Autor: 21 mayo 2009

Giacomo Leopardi
Diario del primer amor
Traducción de César Palma
Errata Naturae, Madrid, 2009

Puede parecer, en una primera ojeada o incluso tras una primera lectura, que este Diario del primer amor de Giacomo Leopardi es un resto arqueológico, y que si tiene algún interés será únicamente para los muy devotos del solitario de Recanati. Es, de hecho, lo que a mí me pareció al leerlo por primera vez. Sin embargo, después de haberlo releído despacio, pensando en su canto X, «El primer amor», y en el Zibaldone, y en el nacimiento del Romanticismo sobre las ruinas del sueño de la Razón, pero sobre todo pensando en los diarios adolescentes, tan rematadamente cursis, tan dramáticamente sensibleros, que he cometido el pecado de leer (un pecado del que, como de la mayoría de los que he cometido, no me arrepiento), mi opinión es otra. Sobre estas pocas páginas se proyecta la sombra turbada y candorosa de un joven que, al cerrar las puertas de su biblioteca y abrir las de su corazón, contrae su primer constipado amoroso, un catarro que, como todos sabemos, nunca se acabará de curar.
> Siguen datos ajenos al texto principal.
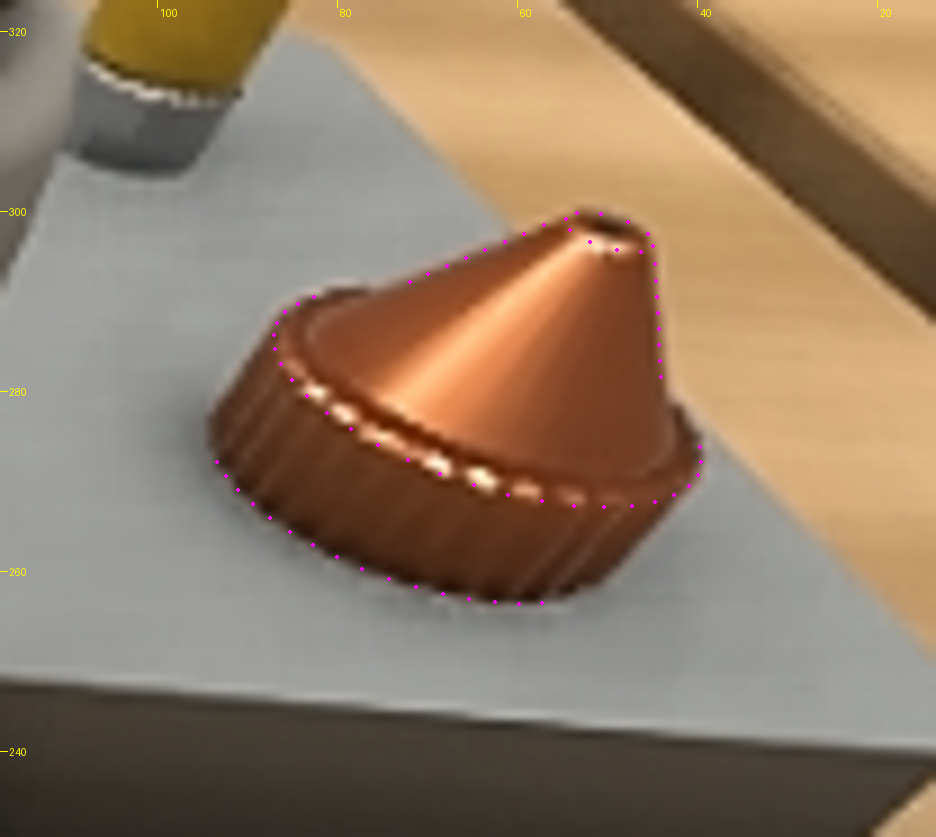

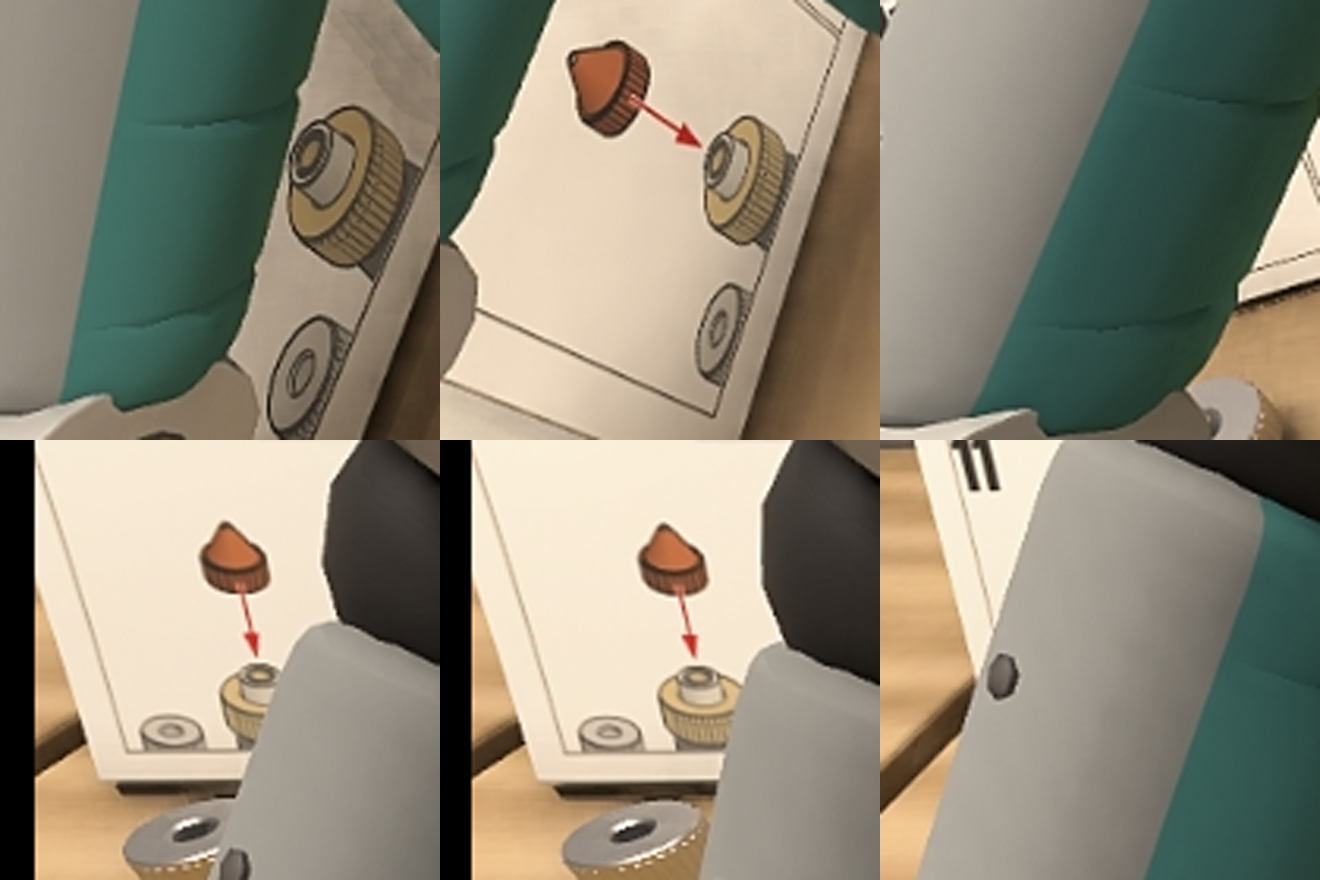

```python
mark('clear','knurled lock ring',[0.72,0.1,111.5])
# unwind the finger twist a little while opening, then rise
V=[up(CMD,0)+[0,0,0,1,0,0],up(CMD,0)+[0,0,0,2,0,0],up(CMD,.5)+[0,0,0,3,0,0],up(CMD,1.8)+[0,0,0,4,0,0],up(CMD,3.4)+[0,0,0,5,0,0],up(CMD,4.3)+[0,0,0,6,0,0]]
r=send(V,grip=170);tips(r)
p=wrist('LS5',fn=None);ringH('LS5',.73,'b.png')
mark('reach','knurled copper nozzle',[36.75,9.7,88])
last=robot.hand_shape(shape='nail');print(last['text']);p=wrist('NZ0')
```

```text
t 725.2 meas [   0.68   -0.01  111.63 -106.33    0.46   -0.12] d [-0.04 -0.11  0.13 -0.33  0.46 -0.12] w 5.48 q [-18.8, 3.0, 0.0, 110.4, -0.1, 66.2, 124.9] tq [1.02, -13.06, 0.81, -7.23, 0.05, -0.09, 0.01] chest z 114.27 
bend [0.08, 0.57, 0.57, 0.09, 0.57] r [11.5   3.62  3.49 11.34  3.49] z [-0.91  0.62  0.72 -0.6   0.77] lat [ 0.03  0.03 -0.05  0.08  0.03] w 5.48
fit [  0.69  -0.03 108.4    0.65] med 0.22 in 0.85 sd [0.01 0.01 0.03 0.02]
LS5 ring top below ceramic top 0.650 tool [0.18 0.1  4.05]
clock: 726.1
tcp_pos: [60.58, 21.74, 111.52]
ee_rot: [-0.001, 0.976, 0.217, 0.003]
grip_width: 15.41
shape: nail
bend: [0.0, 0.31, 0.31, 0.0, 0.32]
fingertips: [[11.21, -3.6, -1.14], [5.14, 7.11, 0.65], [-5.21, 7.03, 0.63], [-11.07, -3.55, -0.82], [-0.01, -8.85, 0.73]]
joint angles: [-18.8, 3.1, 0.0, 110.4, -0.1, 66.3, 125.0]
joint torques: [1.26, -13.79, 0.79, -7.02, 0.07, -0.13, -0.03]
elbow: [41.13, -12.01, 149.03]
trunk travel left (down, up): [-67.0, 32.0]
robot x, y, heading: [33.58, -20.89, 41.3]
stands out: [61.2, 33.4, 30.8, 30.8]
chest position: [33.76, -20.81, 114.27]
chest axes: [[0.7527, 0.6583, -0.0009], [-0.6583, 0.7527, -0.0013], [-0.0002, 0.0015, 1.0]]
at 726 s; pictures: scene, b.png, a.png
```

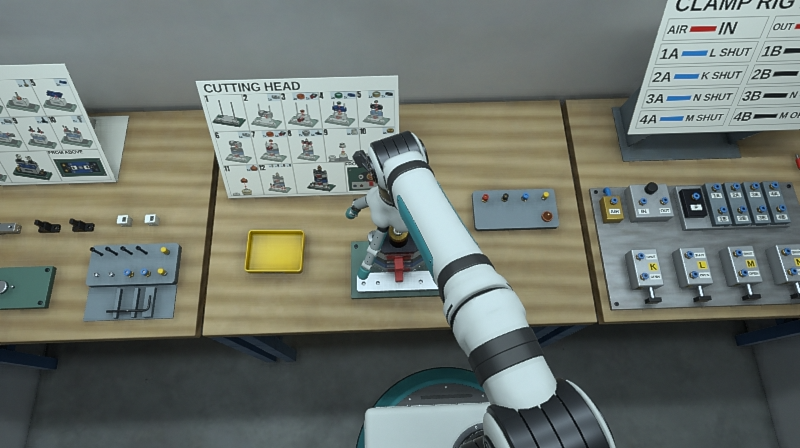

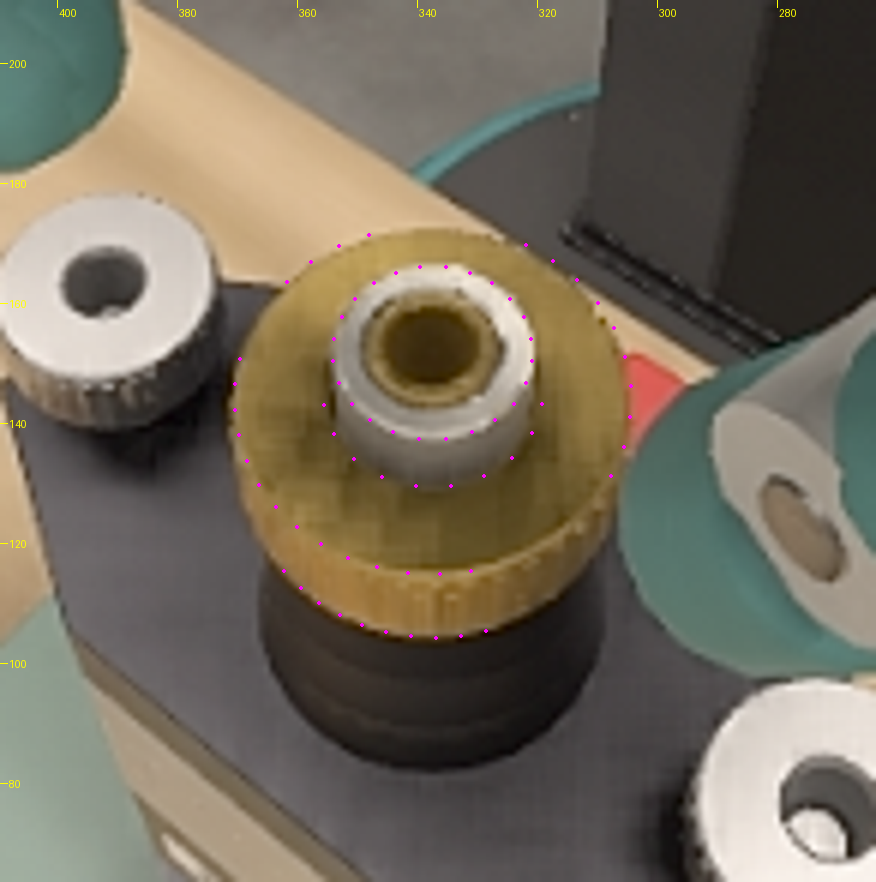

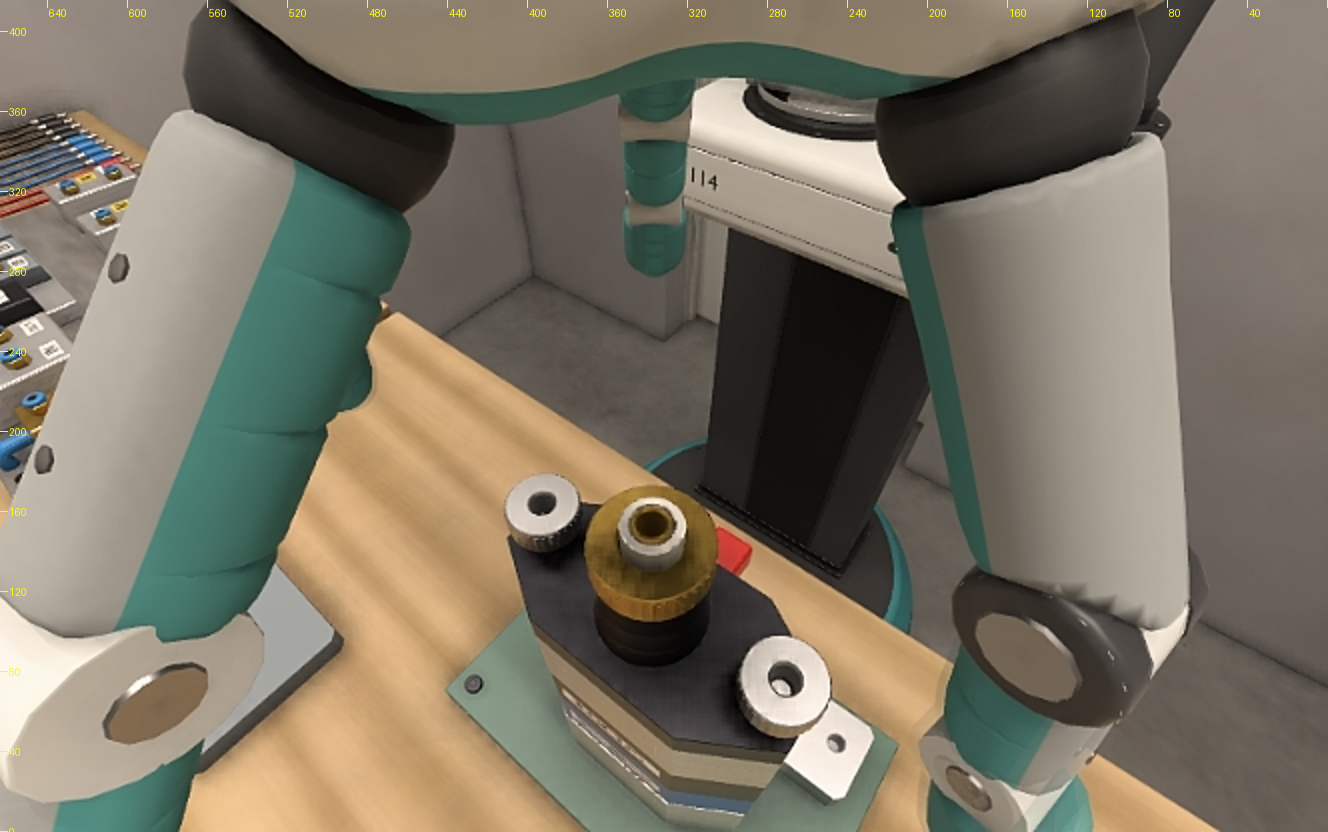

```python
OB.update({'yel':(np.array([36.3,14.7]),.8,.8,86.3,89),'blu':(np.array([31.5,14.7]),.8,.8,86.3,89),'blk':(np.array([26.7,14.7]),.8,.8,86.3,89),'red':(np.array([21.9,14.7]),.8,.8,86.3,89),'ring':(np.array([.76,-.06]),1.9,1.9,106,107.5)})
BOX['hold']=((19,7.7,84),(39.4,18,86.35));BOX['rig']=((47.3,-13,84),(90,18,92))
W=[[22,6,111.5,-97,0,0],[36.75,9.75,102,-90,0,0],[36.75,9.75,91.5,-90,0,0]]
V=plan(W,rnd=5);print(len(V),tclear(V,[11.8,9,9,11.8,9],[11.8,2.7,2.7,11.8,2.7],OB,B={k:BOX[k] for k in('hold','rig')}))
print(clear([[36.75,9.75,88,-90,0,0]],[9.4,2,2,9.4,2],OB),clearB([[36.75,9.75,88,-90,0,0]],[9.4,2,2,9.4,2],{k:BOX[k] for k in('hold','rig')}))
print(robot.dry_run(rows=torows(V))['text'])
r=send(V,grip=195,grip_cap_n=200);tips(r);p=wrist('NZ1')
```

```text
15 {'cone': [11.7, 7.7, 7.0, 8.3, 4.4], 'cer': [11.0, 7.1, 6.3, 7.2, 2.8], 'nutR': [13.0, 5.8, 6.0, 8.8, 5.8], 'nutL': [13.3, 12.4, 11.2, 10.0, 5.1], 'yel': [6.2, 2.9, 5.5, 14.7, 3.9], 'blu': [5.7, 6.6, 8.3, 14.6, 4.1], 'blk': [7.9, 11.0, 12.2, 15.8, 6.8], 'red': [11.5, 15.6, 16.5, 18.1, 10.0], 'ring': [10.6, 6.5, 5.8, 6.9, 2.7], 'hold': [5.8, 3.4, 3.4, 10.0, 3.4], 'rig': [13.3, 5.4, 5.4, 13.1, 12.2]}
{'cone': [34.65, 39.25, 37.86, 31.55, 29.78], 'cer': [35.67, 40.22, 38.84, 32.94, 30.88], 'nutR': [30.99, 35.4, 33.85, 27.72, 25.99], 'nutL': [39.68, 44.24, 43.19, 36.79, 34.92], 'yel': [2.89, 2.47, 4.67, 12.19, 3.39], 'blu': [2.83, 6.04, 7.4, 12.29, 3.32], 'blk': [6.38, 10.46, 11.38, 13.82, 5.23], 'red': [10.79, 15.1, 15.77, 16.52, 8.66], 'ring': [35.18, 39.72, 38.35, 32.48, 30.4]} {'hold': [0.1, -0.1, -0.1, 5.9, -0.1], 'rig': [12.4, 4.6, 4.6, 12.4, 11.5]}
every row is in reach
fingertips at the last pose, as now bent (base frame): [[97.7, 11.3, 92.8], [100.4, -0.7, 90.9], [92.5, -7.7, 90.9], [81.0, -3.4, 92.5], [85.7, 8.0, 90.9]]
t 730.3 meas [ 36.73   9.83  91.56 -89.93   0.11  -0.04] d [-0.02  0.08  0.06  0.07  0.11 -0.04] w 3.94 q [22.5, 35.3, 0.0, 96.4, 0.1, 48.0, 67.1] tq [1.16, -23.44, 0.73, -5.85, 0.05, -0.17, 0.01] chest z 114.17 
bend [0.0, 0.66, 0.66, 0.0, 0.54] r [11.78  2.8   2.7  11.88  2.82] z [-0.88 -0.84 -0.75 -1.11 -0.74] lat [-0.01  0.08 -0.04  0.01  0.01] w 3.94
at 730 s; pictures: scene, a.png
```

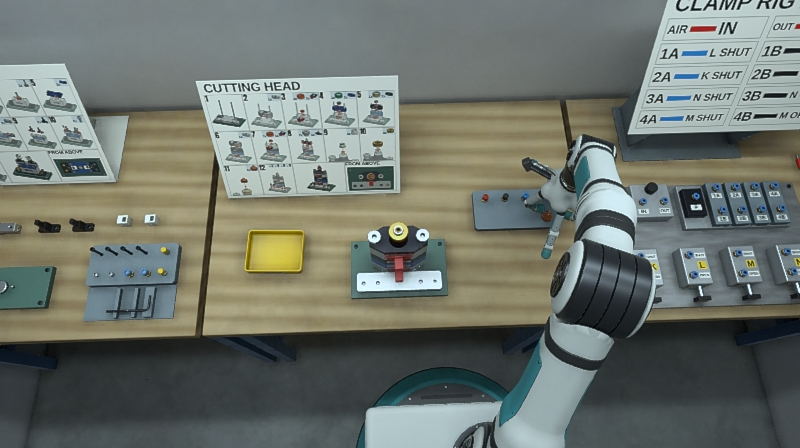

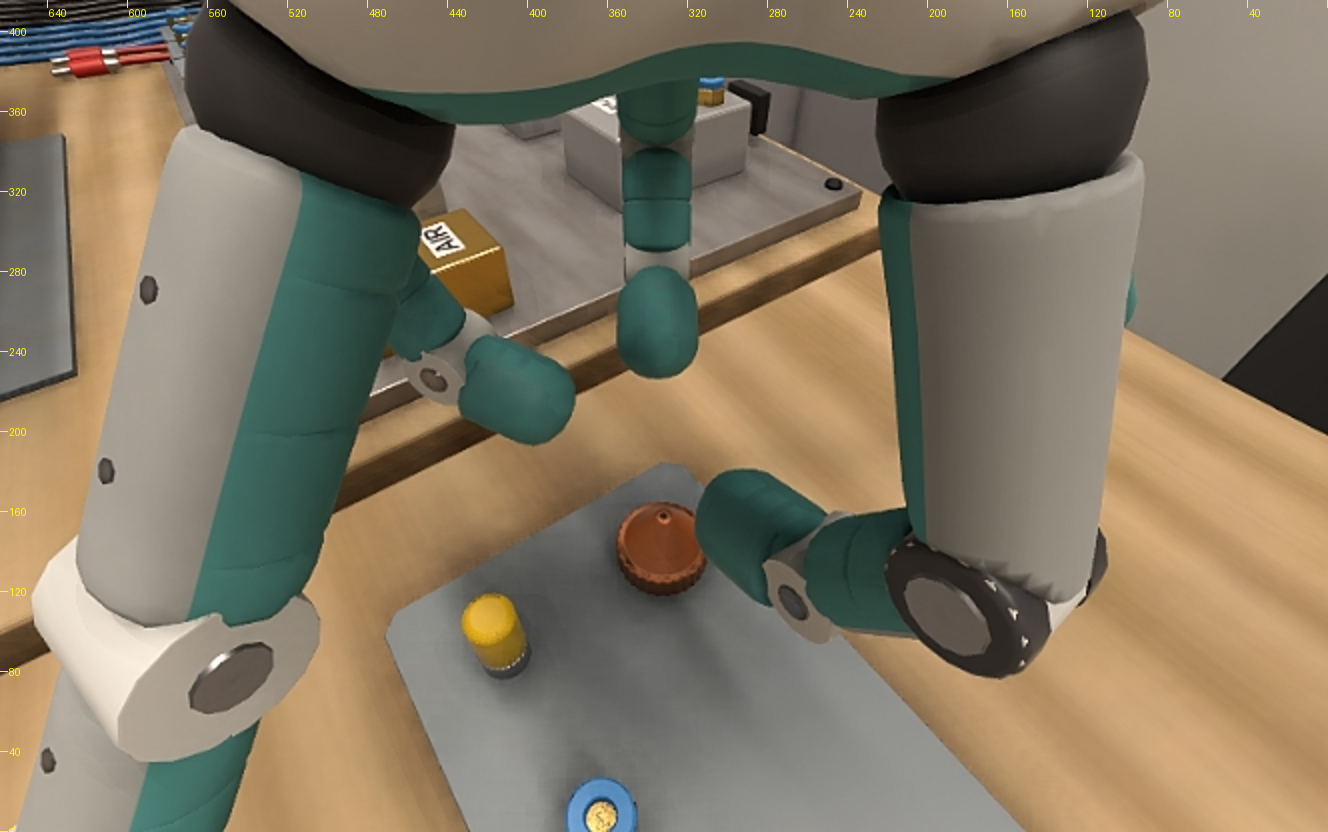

Giacomo Leopardi ya no era un adolescente cuando recibió la visita fugaz de su prima Gertrude Cassi, una mujer mayor que él y casada. La dama de Pésaro, como él la llama, no es una mujer refinada, ni especialmente brillante o atractiva, pero es la primera mujer que se le acerca (aunque sólo sea para que le enseñe a jugar al ajedrez), y Leopardi, que lleva más de un año deseando sentir el poder de la belleza, cae rendido a sus idealizados pies como un pajarito. Se enamora de una ilusión, como todos, pero él analiza como nadie el proceso que sigue ese enamoramiento hasta que al cabo de unos pocos días la fiebre remite y la pasión se adormece.

Leopardi sentía la necesidad de experimentar en carne propia los efectos del veneno del amor, y una vez que los experimenta se aplica a analizarlos concienzudamente, como uno de esos científicos locos que no dudan en emplearse ellos mismos como cobayas. Leopardi, que había vivido la vida a través de los libros, necesitaba exponerse a ella sin protecciones, y eso es lo que hace, inyectarse el veneno y no perder detalle de sus progresos. Lo habitual, a esos años, es que uno se limite a volcar en su diario sus sentimientos. Pero Leopardi los vuelca para estudiarlos, para estudiarse a sí mismo, para tratar de descifrar la materia de la que está hecha la carne. Él quiere descubrir los secretos de esa materia para poder después hacer con ella literatura. Una literatura que se erigirá sobre el dolor de la pérdida, en el fervor de la melancolía, porque Leopardi estaba enfermo de la peste de la época, el Romanticismo. No en vano años después, en su Zibaldone, escribirá: «Los mejores momentos del amor son los de una serena y tierna melancolía en los que lloras sin saber por qué, y casi te resignas serenamente a una desdicha que aún ignoras. En ese sosiego tu alma, menos agitada, se siente casi satisfecha y casi saborea la felicidad».

Leopardi quería ser escritor, un gran escritor, y aunque no supiera nada del amor, sabía que necesitaba sufrirlo para poder entenderlo, disfrutarlo (con romántico masoquismo) y escribirlo. A los diecinueve años puede que Leopardi supiera poco de la vida, pero es asombroso lo que sabía de literatura, y lo claro que tenía cuál era el camino que debía seguir.

No dudo que para los muy leopardianos, como Rafael Argullol, autor del prólogo, los Recuerdos de infancia y juventud que completan el libro sean un preludio del Zibaldone, pero yo lo único que veo es ellos es un embarullado borrador, un taquigráfico cuaderno de ejercicios para uso personal del poeta. Arqueología, ésta sí, santificada.